Fot. Shutterstock / Warszawa w Pigułce
W nocy z 4 na 5 października Dowództwo Operacyjne Sił Zbrojnych ogłosiło alarm. Powód był poważny — Federacja Rosyjska ponownie przeprowadziła zmasowane uderzenia rakietowe na cele znajdujące się na terytorium Ukrainy. W odpowiedzi w polskiej przestrzeni powietrznej rozpoczęły intensywne działania polskie i sojusznicze samoloty, w tym maszyny NATO.
Gotowość bojowa i wsparcie sojuszników
Jak poinformowało Dowództwo Operacyjne RSZ, w nocy włączono wszystkie niezbędne procedury bezpieczeństwa. W powietrze poderwano myśliwce zarówno polskie, jak i należące do sojuszników. Wśród nich znalazły się także holenderskie F-35, które tej nocy wspierały działania nad Polską w ramach NATO.
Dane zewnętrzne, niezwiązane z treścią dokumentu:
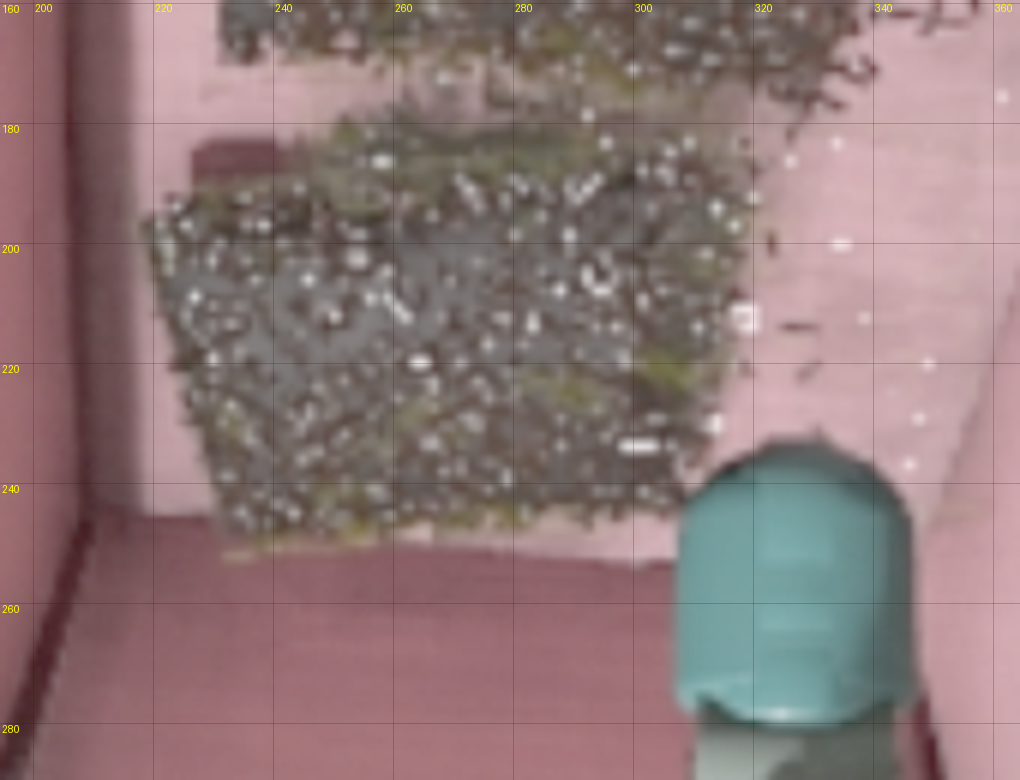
Jednocześnie naziemne systemy obrony powietrznej oraz stacje radiolokacyjne osiągnęły stan najwyższej gotowości. Celem było monitorowanie sytuacji i zabezpieczenie polskiej przestrzeni powietrznej przed ewentualnymi naruszeniami.
Sytuacja opanowana
Po kilku godzinach intensywnego czuwania Dowództwo Operacyjne poinformowało o zakończeniu działań lotniczych. Rosja wstrzymała ataki, a przestrzeń powietrzna nad Polską pozostała nienaruszona.
– Dziękujemy za wsparcie NATO AIRCOM oraz Królewskim Siłom Powietrznym Holandii, których myśliwce F-35 pomagały tej nocy zapewnić bezpieczeństwo na polskim niebie – przekazało Dowództwo.
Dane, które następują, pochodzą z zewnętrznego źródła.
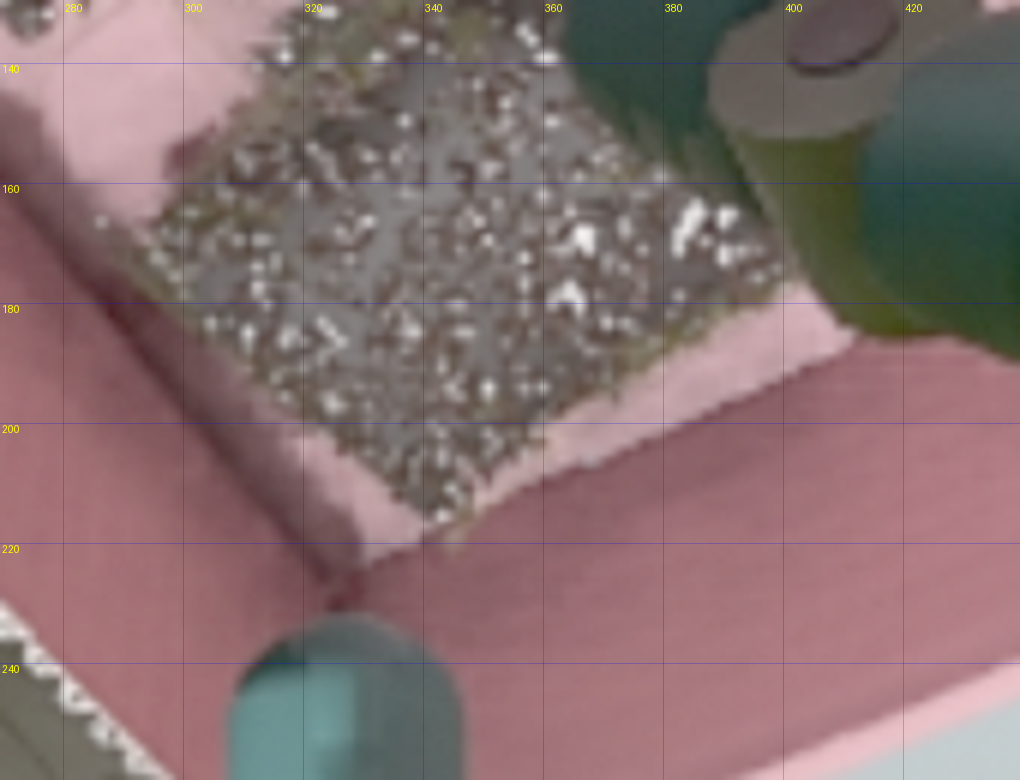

Systemy obrony powietrznej i rozpoznania wróciły do standardowego trybu pracy, a polskie wojsko pozostaje w gotowości do natychmiastowej reakcji w razie zagrożenia.
Polska armia działa zgodnie z procedurami, a każda taka nocna mobilizacja to część prewencyjnego systemu reagowania NATO. Oznacza to, iż bezpieczeństwo naszego nieba i granic jest stale monitorowane – nie tylko przez polskie służby, ale przez cały sojusz.